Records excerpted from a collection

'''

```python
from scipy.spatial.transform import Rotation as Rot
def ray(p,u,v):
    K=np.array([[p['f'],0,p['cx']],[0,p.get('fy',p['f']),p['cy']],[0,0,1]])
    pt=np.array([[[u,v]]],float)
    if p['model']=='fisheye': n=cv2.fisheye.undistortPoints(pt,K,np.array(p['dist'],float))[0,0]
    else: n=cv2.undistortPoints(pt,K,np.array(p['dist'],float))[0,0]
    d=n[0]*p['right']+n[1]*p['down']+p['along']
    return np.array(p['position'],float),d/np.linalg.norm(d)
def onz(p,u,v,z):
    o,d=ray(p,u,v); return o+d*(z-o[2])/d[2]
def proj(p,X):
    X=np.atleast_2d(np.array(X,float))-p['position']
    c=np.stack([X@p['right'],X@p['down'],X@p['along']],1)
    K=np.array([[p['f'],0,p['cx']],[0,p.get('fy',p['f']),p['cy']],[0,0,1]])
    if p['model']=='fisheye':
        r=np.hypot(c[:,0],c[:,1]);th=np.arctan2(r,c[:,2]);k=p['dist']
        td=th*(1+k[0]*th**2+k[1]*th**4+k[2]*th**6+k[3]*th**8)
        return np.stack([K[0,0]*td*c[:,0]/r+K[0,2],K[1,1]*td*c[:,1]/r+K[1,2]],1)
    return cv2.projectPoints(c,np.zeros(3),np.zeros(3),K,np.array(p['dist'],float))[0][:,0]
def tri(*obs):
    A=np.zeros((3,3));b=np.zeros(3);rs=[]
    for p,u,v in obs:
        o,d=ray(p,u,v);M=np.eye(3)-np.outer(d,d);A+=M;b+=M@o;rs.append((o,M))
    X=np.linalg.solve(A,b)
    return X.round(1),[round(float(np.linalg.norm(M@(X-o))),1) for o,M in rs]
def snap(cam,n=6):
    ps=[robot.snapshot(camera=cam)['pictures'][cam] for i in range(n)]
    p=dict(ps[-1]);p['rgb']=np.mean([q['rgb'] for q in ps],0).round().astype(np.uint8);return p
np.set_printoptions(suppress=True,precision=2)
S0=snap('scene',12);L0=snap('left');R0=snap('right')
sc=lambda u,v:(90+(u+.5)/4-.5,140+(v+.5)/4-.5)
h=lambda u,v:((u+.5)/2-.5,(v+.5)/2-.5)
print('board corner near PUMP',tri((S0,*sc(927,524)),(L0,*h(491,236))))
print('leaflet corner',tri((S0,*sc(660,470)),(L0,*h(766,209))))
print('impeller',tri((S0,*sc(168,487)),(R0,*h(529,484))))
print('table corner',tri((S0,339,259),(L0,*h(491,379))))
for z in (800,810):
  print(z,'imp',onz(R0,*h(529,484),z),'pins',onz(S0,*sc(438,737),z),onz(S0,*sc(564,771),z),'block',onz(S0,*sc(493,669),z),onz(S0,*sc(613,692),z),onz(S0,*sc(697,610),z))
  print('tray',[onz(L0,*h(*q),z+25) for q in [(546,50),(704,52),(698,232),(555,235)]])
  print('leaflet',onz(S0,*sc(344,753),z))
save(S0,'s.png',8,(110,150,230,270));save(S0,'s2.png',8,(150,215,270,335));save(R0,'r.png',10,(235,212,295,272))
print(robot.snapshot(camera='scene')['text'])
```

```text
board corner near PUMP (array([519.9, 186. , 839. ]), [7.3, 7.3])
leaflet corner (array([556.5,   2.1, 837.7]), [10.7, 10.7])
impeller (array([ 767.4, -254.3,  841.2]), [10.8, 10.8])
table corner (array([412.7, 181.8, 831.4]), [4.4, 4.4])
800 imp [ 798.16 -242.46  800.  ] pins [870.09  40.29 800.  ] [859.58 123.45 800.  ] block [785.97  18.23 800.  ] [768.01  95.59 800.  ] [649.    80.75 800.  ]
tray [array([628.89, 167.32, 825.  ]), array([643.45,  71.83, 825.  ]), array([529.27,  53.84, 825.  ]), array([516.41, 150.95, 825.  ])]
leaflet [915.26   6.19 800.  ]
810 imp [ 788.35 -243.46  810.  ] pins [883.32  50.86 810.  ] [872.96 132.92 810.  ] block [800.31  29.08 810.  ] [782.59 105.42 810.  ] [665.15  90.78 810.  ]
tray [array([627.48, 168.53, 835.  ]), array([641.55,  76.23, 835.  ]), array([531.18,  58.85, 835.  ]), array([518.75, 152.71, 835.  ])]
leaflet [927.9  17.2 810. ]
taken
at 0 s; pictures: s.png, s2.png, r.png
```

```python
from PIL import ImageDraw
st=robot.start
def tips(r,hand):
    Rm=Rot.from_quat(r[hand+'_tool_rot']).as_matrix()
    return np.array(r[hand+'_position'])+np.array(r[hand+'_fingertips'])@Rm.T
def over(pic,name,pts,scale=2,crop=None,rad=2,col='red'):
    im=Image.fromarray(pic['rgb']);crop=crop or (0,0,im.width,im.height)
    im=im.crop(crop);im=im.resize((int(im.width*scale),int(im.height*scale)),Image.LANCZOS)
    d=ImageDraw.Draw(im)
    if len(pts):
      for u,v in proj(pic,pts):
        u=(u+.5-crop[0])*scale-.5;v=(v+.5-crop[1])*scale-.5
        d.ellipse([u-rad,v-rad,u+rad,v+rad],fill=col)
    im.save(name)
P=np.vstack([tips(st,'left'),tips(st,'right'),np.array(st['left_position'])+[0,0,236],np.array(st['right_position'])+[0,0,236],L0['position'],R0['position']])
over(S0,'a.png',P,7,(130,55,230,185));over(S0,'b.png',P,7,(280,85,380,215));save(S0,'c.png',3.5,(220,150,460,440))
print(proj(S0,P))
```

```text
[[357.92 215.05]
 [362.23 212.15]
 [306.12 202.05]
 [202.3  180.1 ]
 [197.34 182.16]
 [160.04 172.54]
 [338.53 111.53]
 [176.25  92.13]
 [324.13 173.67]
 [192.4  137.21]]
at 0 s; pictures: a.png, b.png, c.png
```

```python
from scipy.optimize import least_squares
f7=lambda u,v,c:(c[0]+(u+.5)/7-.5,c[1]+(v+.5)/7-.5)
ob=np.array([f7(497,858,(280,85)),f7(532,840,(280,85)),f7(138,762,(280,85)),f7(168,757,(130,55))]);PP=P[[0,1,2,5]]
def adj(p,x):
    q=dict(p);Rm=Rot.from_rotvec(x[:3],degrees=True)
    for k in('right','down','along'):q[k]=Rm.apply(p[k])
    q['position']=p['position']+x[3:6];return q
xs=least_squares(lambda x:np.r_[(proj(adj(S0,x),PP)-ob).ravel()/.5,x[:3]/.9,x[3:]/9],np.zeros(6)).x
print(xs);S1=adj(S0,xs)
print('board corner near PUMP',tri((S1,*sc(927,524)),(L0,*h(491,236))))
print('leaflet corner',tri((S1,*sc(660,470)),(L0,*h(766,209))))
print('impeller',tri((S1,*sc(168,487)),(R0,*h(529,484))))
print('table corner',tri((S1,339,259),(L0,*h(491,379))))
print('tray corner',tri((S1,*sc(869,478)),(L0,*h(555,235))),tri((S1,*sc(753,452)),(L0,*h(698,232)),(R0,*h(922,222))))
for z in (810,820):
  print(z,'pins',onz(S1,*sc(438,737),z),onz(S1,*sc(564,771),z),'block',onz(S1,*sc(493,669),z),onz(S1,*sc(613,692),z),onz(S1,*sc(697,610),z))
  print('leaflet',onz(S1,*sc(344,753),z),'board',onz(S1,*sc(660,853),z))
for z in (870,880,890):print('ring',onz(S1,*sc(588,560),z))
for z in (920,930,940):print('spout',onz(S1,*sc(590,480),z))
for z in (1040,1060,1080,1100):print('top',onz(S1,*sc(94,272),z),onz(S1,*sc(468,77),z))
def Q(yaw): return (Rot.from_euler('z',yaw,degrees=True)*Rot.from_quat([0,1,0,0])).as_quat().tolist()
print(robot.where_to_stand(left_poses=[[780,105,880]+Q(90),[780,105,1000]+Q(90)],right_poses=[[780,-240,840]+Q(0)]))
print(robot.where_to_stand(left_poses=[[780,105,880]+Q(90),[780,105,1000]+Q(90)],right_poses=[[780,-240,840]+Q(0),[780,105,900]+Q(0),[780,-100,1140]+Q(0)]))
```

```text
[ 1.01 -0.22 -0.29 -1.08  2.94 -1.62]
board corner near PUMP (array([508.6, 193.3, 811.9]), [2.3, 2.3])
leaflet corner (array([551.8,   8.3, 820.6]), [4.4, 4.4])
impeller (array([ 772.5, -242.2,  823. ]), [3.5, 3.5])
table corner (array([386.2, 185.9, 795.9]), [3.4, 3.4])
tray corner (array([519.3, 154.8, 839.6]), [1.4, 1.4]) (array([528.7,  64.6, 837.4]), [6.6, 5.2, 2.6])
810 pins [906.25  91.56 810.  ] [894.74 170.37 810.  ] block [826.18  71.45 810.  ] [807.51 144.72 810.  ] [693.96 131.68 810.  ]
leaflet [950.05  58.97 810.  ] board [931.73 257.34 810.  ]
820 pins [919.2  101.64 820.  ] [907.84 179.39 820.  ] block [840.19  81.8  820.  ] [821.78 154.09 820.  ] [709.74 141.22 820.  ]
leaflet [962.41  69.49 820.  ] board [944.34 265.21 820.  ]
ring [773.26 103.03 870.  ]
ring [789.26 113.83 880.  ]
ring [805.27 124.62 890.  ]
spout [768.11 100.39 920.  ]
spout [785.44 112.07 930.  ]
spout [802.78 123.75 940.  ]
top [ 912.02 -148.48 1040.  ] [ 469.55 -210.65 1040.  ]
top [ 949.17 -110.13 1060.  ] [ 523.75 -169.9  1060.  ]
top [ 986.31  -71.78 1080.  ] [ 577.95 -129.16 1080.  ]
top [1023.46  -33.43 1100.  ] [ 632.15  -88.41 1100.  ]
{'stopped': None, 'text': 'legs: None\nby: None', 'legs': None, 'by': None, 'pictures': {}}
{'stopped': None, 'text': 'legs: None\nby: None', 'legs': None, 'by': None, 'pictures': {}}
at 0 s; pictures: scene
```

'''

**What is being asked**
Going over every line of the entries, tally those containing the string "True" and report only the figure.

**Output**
3